При всем кажущемся легкомыслии Энгельса в его юношеских письмах он все же был менее всего легкомыслен по существу. Той первой «английской штуке», о которой он писал в столь легком тоне, придали весьма большой вес семь десятков лет, минувшие с тех пор; это произведение имеет первостепенное значение, как первое великое обоснование научного социализма. Энгельсу было двадцать четыре года, когда он написал свою книгу и вытряхнул ею столбы пыли из академических париков. Но Энгельс не был скороспелым талантом, который быстро расцветает в душном тепличном воздухе и потом тем скорее увядает. Его «юношеский пыл» исходил из подлинного солнечного пламени высоких мыслей, согревавшего старость его так же, как оно согревало его молодость.

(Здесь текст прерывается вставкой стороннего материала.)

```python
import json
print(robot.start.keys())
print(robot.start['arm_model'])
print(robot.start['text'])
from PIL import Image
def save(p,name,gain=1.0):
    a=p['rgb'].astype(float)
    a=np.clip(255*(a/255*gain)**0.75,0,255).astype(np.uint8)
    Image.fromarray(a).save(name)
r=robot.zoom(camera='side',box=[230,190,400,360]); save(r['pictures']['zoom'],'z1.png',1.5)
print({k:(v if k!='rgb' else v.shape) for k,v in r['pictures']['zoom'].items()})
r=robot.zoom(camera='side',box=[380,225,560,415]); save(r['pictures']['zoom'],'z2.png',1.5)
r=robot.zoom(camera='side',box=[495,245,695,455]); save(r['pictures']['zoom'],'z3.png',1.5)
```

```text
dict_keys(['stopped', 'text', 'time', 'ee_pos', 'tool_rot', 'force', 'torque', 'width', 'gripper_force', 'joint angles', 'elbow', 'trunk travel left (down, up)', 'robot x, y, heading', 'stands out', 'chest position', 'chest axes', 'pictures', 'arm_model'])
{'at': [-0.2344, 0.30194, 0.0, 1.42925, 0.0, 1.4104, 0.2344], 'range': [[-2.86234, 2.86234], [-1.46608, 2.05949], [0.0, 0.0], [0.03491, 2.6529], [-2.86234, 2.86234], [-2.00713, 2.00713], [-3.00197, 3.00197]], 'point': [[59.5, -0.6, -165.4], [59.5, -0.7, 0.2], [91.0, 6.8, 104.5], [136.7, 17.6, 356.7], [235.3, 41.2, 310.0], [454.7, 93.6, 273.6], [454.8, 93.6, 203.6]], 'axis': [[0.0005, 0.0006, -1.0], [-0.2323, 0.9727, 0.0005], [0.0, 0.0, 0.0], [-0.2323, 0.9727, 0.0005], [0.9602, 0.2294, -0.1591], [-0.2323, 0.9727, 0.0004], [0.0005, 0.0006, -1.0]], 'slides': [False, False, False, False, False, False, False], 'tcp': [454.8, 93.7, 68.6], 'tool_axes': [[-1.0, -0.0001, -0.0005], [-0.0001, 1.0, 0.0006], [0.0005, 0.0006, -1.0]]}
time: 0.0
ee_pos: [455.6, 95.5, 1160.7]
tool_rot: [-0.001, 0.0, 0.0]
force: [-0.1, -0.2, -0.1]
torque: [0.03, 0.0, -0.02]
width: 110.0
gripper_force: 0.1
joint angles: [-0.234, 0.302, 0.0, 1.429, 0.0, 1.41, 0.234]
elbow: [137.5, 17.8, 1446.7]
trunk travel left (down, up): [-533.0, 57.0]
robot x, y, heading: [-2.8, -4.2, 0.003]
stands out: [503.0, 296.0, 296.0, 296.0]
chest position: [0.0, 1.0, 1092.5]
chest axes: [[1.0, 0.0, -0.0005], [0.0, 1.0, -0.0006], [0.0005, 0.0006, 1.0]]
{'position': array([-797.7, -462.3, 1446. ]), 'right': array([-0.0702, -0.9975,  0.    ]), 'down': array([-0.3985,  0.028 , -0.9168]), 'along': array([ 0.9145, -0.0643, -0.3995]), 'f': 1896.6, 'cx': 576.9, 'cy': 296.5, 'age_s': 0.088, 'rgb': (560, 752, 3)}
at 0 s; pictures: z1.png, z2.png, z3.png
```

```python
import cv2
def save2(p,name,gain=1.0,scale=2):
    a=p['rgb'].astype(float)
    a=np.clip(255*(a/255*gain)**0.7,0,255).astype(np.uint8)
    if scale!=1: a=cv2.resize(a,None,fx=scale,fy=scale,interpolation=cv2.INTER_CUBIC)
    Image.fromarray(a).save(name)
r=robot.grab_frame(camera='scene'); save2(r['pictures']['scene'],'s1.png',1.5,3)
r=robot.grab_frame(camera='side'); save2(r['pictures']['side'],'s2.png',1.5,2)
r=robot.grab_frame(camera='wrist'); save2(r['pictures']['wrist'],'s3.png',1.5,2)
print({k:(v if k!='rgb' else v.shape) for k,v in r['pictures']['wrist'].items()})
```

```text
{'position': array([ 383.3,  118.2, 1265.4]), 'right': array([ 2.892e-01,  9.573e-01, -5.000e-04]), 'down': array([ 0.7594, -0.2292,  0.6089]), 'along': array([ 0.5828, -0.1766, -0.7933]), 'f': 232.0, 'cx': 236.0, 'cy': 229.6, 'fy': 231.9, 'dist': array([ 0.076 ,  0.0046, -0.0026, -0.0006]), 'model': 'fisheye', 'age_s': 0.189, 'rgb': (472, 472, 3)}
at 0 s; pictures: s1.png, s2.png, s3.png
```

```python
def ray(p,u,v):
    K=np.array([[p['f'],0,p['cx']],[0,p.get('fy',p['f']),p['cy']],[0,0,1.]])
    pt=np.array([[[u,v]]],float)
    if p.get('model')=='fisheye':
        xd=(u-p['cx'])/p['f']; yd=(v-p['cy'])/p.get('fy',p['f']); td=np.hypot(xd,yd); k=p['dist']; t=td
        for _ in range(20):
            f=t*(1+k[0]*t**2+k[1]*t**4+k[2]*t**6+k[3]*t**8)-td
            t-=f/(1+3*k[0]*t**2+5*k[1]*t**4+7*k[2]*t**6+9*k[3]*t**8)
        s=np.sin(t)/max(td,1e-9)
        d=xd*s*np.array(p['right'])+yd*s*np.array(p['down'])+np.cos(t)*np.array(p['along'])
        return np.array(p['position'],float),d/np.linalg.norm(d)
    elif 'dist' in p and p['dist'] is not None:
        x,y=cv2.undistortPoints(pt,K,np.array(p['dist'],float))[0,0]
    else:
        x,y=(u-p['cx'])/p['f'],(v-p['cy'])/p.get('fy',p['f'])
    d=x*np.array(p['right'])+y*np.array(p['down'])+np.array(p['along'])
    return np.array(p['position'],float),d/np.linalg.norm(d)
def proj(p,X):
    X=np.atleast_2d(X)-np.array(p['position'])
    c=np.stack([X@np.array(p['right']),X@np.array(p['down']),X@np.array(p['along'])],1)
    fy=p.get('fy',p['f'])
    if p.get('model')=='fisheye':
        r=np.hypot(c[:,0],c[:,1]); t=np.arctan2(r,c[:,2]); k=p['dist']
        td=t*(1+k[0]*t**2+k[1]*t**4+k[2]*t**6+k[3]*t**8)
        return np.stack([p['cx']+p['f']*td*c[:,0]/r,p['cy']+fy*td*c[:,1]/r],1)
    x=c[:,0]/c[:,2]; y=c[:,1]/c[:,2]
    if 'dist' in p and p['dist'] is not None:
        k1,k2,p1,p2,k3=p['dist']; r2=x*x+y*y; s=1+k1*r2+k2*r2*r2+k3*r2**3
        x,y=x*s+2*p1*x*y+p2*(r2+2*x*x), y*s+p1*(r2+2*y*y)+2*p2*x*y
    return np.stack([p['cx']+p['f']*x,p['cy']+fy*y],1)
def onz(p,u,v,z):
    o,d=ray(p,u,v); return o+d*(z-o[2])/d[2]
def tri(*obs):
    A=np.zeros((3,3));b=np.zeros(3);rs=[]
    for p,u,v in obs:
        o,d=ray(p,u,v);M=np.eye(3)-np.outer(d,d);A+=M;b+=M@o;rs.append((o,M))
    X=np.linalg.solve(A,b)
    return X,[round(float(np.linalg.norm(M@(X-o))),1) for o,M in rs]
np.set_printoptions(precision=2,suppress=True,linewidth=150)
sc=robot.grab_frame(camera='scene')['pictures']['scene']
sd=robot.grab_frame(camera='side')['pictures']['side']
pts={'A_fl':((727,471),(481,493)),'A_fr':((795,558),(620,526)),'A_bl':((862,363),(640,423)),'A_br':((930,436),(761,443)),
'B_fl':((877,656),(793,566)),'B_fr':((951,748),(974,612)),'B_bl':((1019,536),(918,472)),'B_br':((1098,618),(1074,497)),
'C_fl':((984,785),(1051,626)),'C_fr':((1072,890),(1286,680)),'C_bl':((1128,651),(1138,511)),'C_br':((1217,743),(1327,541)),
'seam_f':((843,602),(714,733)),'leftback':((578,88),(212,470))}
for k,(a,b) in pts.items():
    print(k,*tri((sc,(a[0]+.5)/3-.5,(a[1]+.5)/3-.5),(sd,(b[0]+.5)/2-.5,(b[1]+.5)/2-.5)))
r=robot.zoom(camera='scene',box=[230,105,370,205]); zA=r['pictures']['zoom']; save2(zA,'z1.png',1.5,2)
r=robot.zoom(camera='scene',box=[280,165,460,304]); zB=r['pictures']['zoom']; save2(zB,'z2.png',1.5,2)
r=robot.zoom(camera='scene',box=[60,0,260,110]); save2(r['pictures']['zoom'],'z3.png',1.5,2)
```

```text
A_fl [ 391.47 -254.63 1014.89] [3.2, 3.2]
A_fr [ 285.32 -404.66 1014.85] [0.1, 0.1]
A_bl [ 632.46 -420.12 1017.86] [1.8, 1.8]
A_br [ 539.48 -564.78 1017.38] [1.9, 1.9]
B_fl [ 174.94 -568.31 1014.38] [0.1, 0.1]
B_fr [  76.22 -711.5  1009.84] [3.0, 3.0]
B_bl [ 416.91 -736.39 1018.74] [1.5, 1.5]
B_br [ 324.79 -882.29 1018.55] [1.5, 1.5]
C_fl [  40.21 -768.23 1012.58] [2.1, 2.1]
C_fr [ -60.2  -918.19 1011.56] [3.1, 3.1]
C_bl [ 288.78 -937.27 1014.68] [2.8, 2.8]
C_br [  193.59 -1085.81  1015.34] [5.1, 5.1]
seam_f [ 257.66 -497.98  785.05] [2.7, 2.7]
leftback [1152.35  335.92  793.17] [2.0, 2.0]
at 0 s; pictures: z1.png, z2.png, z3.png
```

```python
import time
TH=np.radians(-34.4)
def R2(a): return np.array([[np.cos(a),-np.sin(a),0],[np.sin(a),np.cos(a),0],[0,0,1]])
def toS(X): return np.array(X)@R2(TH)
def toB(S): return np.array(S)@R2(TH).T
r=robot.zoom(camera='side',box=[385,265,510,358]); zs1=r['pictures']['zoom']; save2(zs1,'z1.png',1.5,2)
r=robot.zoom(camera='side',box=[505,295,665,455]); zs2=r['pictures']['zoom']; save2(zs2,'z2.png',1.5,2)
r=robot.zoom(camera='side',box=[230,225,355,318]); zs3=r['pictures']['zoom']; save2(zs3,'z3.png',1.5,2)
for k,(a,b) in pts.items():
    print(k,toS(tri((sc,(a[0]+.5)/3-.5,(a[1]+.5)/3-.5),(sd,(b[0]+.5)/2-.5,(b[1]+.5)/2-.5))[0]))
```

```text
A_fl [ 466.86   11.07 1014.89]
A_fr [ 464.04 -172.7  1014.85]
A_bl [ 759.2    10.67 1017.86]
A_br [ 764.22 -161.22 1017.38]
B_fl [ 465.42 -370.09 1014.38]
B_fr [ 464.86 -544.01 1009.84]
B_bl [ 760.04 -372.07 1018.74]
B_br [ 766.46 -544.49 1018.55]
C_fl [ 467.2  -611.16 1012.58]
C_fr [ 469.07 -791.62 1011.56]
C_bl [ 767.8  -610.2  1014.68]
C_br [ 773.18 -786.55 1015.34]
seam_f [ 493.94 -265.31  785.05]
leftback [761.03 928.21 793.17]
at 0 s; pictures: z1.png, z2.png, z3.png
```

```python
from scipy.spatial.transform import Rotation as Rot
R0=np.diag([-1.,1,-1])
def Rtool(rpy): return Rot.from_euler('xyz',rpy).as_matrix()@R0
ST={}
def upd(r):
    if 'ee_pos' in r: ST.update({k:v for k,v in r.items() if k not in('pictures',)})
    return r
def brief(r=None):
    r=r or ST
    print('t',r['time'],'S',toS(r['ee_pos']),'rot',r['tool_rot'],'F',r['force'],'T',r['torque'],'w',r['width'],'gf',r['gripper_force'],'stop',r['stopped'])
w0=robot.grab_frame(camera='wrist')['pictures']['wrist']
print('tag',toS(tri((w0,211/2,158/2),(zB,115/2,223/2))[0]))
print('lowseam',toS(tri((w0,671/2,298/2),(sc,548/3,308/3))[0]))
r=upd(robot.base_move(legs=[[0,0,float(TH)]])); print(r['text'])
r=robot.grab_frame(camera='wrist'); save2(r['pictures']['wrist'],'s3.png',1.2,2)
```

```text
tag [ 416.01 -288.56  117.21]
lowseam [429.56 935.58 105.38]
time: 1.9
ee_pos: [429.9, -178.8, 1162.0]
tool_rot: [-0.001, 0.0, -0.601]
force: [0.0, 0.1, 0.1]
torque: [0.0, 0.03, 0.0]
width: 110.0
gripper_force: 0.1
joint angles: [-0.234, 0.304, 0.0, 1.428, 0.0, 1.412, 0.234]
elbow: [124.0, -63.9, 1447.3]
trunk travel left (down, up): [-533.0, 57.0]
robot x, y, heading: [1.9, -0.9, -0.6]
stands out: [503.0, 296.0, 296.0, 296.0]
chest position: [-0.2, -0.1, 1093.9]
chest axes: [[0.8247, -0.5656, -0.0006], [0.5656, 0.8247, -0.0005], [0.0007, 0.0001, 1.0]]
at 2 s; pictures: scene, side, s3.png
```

Он жил тем временем в доме своих родителей «тихой, спокойной жизнью, благодушной и добропорядочной», какой только мог желать себе «завзятейший филистер». Но скоро это ему надоело, и только «огорченные лица» стариков родителей побудили его еще раз вернуться к коммерции. Но он решил, во всяком случае, уехать весной и прежде всего направиться в Брюссель. «Семейные нелады» еще более осложнились вследствие коммунистической пропаганды в Бармене – Эльберфельде, так как Энгельс принимал в ней деятельное участие. Он писал Марксу о трех коммунистических собраниях, из которых на первом присутствовали 40 человек, на втором 130, на третьем 200. «Успех пропаганды очень большой, – писал он. – Все только о коммунизме и говорят, и у нас с каждым днем все больше сторонников. Вупертальский коммунизм факт, une verite, даже почти что сила». Эта сила, правда, рассеялась по простому приказу полиции и вообще имела довольно странный вид. Энгельс сам сообщал, что только пролетариат держался в стороне от коммунистического движения, которым «самый глупый народ, самый равнодушный, филистерский, не интересующийся ничем на свете, начинает почти увлекаться».
Это плохо мирилось с тем, что Энгельс писал в то же время о видах английского пролетариата. Но таков он и был: чудесный человек с головы до пят, всегда впереди других, бодрый, зоркий, неутомимый и не без той привлекательной наивности, которая столь к лицу восторженной и мужественной молодости.
Глава 5. Брюссельское изгнание
Немецкая идеология
После изгнания из Парижа Маркс переселился со своей семьей в Брюссель. Энгельс выразил опасение, что ему будут чинить неприятности и в Брюсселе, и Марксу действительно пришлось испытывать стеснения с первых же дней.